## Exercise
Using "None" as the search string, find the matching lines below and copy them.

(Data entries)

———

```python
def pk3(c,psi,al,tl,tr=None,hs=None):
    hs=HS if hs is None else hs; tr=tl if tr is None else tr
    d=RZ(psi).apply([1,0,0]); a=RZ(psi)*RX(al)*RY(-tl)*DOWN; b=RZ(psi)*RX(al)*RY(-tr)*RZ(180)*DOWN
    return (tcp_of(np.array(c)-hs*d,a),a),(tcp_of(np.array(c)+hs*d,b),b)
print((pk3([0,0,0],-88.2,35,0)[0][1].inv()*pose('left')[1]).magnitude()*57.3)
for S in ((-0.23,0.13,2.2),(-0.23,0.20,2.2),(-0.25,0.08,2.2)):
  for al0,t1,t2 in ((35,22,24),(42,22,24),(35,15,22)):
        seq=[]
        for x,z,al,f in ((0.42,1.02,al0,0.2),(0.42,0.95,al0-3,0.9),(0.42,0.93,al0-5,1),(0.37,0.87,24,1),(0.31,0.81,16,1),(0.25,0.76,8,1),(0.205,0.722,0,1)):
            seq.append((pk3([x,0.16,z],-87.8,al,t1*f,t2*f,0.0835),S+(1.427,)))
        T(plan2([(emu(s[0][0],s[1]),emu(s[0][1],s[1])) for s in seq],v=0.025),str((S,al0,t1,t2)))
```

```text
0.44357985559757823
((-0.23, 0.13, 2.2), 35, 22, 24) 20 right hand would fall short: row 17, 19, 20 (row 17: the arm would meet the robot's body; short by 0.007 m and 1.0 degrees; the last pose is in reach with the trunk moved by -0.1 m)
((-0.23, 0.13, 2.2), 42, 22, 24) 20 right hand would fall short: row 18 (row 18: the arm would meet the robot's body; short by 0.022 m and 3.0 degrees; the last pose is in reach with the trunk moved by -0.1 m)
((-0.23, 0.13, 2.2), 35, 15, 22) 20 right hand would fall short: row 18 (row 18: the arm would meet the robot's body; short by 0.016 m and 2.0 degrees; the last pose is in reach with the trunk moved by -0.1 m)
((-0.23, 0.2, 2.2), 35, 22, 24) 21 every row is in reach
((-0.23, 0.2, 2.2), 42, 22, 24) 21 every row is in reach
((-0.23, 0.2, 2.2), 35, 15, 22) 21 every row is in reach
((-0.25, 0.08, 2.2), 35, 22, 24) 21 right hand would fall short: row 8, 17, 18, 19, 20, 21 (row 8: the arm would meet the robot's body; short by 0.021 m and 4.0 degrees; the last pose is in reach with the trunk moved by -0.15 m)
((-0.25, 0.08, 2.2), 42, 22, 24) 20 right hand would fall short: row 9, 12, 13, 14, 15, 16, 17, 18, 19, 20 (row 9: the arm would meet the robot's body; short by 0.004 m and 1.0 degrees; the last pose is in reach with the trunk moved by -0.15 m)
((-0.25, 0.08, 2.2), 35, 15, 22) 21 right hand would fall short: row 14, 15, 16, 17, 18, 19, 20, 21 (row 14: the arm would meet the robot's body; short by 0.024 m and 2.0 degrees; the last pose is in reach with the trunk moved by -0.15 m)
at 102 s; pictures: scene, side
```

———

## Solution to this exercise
def pk3(c,psi,al,tl,tr=None,hs=None):
    hs=HS if hs is None else hs; tr=tl if tr is None else tr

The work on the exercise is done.